We’d then spend the rest of our class time sharing our own work-in-progress. (I’m using the third person plural here because I, like writer- teachers Wendy Bishop, Lynn Z. Bloom, Donald Murray, and Nancy Sommers, believe that teachers should share their work-in-progress with students). Consequently, the first part of a lengthy sequential assignment would go something like this: I’d ask students to bring an object to class, something material that is of importance to them. Examples might include written memorabilia, such as family letters, diaries, or books; visual memorabilia, such as photos, illustrations, or drawings, or personal memorabilia, such as glasses, jewelry, or footwear.

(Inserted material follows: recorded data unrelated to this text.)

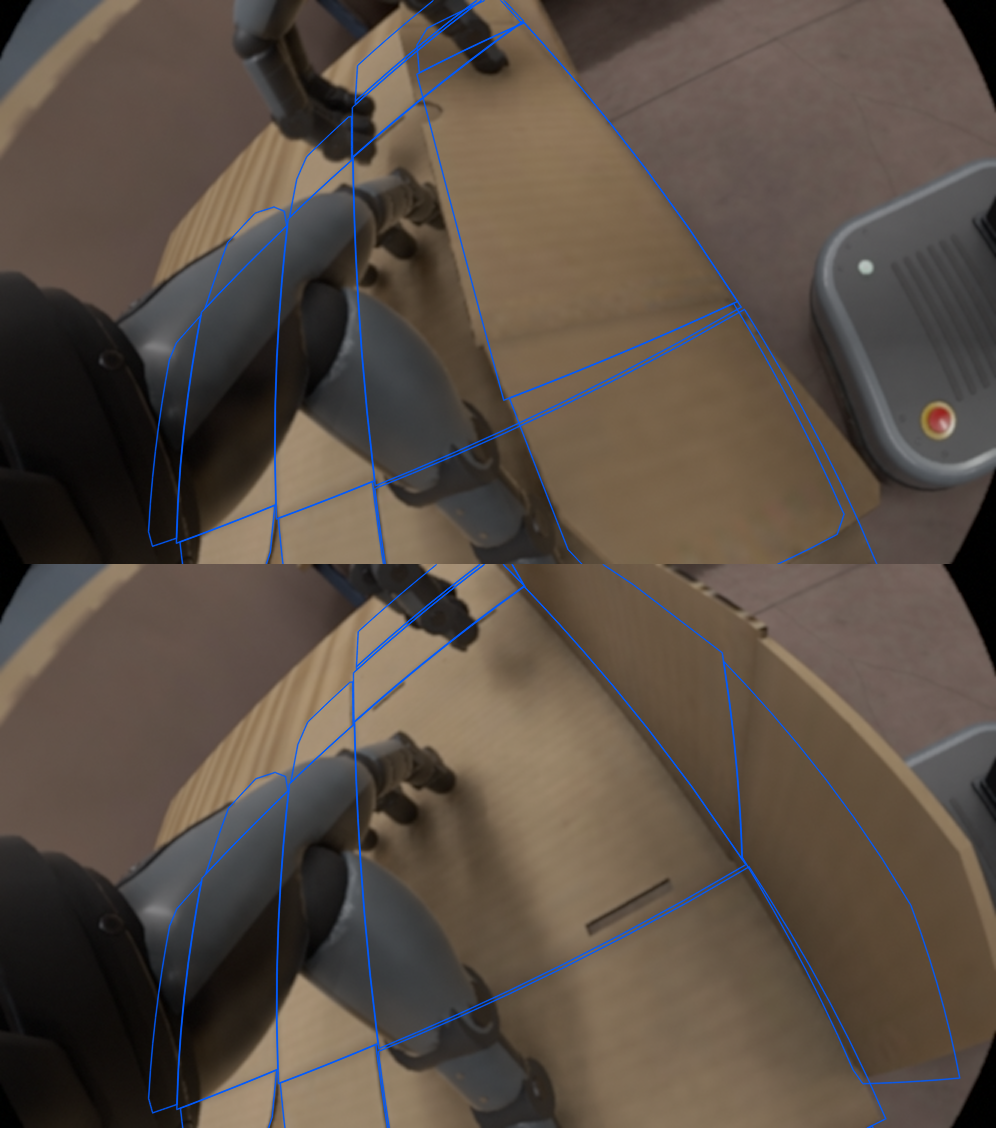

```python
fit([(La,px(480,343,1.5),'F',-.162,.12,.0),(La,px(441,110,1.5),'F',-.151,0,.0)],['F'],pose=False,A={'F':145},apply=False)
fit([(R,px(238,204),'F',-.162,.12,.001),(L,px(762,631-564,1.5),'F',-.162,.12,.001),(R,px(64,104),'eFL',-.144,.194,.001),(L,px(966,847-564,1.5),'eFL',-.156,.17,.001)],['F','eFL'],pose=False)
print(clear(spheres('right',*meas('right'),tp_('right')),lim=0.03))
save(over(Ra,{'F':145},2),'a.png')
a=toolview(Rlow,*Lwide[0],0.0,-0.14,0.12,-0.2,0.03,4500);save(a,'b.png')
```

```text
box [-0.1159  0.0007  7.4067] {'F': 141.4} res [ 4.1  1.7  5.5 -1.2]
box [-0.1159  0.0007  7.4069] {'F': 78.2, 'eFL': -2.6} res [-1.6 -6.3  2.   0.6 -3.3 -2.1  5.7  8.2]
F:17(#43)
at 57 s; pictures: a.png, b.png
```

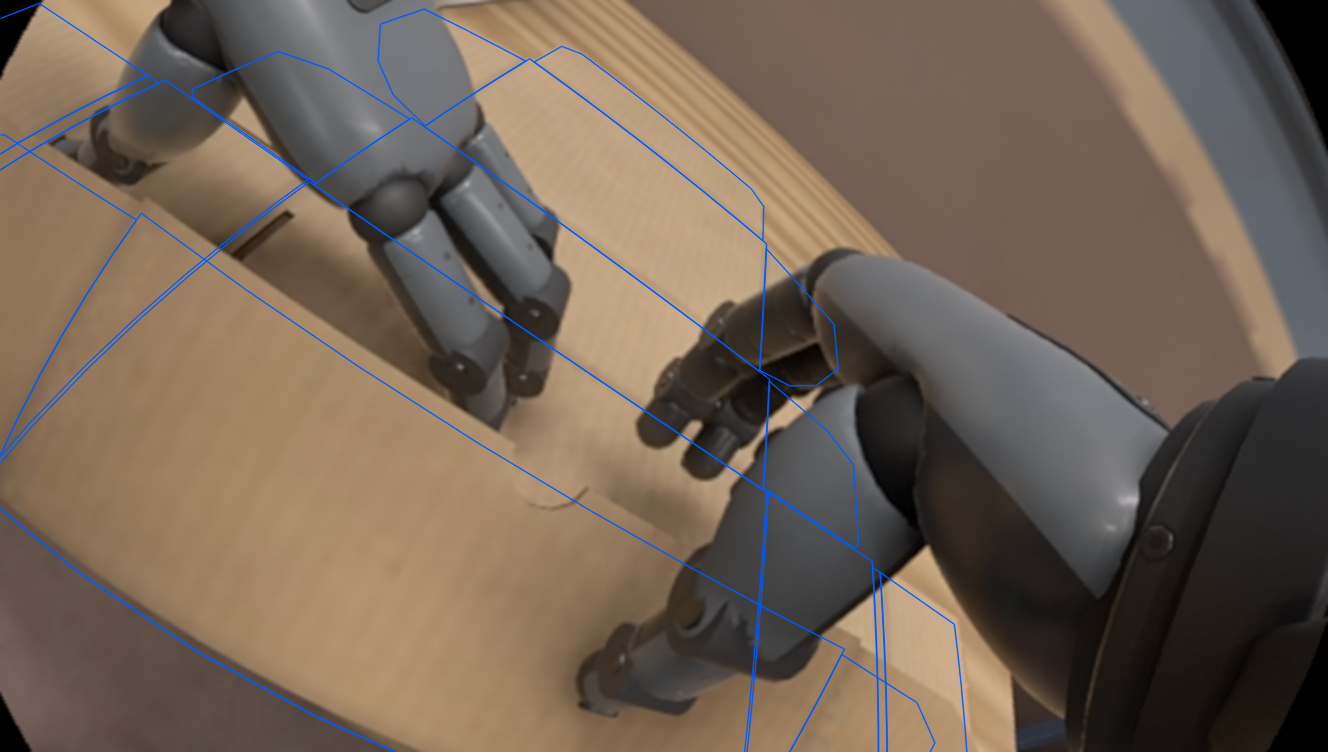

In a series of in-class freewrites, we’d respond to prompts, some of which would include: Explain how this object came into your possession and why it’s important to you. Also, consider the consequence of your losing it. After writing, responses would be shared with group members. Some of the questions then, that all would consider in giving classmates’ an Elbowian movie of their mind would be: What ideas here are of interest to you? Why? Are there places where your mind wavered? If so, why might this be?

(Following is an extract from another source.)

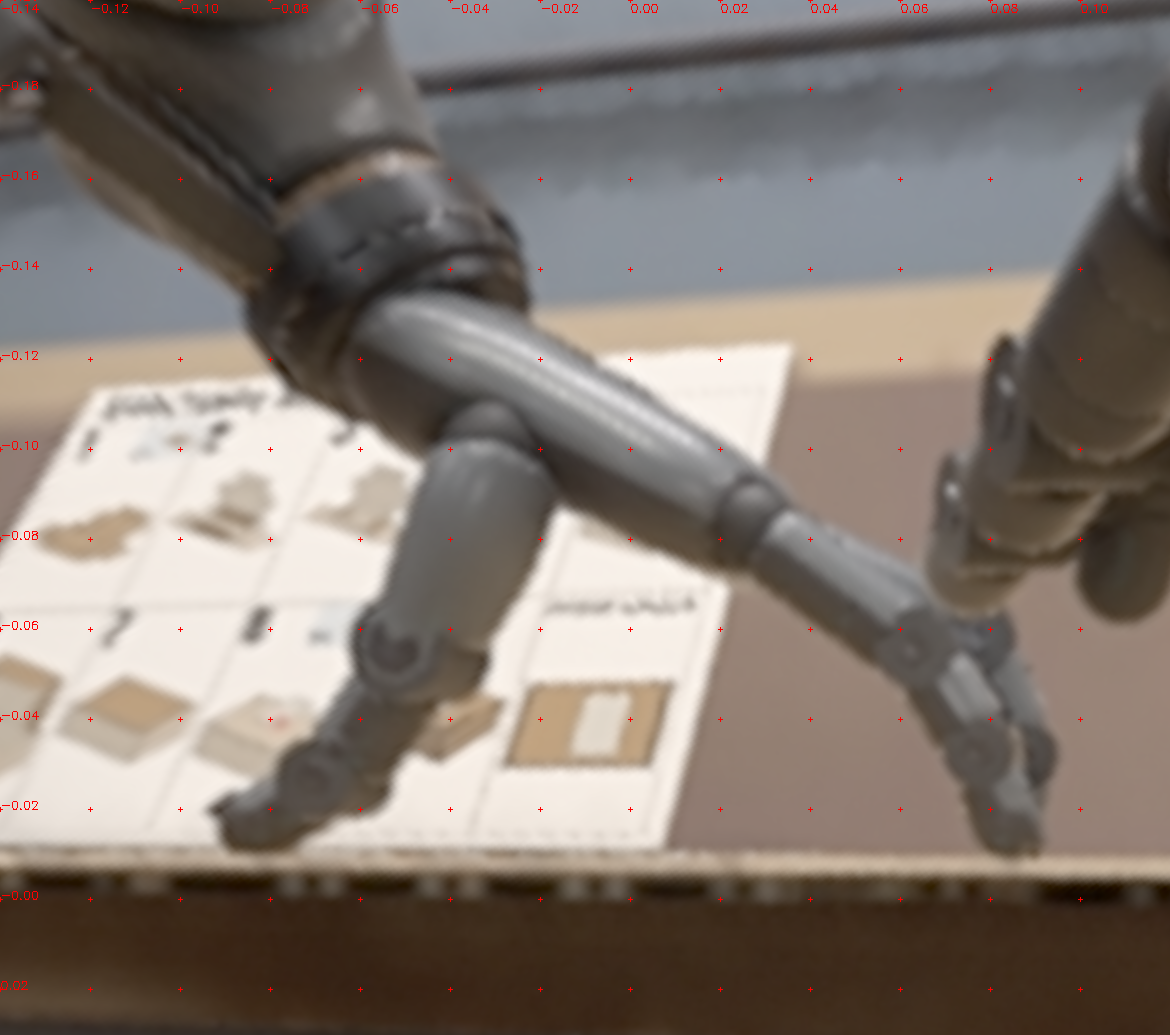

After my students and I completed a series of freewrites, we’d write essays, an essay as defined by 16th century writer M.M. Montaigne as a nonfiction work that’s exploratory, open-ended, speculative, and associative. Students would subsequently workshop their drafts. Post-workshop conferences would be mandatory.

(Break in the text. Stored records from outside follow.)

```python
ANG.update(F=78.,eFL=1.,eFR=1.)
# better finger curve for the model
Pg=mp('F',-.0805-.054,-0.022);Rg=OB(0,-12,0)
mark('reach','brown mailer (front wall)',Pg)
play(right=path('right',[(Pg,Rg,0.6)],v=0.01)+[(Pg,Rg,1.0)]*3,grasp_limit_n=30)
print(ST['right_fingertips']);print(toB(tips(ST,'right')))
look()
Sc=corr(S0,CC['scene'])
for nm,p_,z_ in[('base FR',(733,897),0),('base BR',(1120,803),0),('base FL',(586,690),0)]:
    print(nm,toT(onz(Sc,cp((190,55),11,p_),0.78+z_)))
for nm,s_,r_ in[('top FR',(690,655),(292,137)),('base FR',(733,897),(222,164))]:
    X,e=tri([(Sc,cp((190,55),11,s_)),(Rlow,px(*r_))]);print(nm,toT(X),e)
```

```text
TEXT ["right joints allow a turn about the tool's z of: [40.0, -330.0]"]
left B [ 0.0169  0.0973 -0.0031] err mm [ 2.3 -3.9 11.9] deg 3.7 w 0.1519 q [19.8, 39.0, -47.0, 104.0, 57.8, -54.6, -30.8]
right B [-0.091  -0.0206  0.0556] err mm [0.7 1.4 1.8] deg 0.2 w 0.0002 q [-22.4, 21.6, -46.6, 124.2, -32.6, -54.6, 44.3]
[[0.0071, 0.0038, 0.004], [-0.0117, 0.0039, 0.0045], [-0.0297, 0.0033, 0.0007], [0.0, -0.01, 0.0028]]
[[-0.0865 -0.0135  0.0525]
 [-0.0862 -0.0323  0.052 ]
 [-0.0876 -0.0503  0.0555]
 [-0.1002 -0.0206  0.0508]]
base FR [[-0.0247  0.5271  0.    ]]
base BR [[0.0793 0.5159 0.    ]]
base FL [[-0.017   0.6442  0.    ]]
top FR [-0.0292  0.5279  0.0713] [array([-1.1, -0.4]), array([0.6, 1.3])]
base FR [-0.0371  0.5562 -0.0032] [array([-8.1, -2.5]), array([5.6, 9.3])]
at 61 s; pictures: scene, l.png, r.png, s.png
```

The next part of this assignment would involve urging student writers to do as Hampl, Gornick, Kitchen, Slater, and Steinbeck have done, that is to blur the boundaries of fiction and nonfiction. Again, we’d do a series of freewrites, one in which pre-determined questions would motivate us all to use composite characters, fictive scenes, and invented dialogue. Again, all would share their responses with group members, elected volunteers would share their responses with the class as a whole, and all would write essays and conference them with me. When done, we’d talk about the rhetorical challenges one faces in generating multi-genre prose.

Pleased with my ruminations, I peered out a dust-covered window, at a vast landscape that was now comprised of spindly spruce trees. Pete, after pulling into a roadside rest area, stood and stretched.

“Did you finish writing the grocery list?” Pete asked.

“No,” I replied.

“Well then, what have you been doing?”

“Do you want a response that’s narrative or information-based?”

“Both,” he said.

“Well here you are,” I said, standing and handing him the first draft of this essay.


Works Cited

Hampl, Patricia. If I could Tell You Stories. New York: Norton, 1999.

Gornick, Vivian. The Situation and the Story. New York: Farrar, 2001.

Hugo, Richard. Triggering Town. New York: Norton, 1979.

Markham, Beryl. West With the Night. San Francisco: North Point, 1983.

O’Brien, Tim. The Things They Carried. New York: Broadway, 1990

Schwartz, Mimi. “Memoir, Fiction, Where’s the Line?” The Fourth Genre: Contemporary Writers of Creative Nonfiction. Eds. Robert L. Root Jr. and Michael Steinberg. Boston: Longman, 2002: 338-43.

Schwartz, Mimi. “Roundtable: Emotional Truth vs. Factual Truth” Conference College Composition and Communication, Denver: 2002.

Slater, Lauren. Lying: A Metaphorical Memoir. New York: Penguin, 2000.

Steinberg, Michael. “Writing Literary Memoir: Are We Obliged to Tell the Real Truth?” The Fourth Genre 1.1. (1999): 142-43.

Steinberg, Michael. Still Pitching: A Memoir. East Lansing: Michigan State UP, 2003.

Kitchen, Judith. Only the Dance. Columbia: U of South Carolina P, 1994.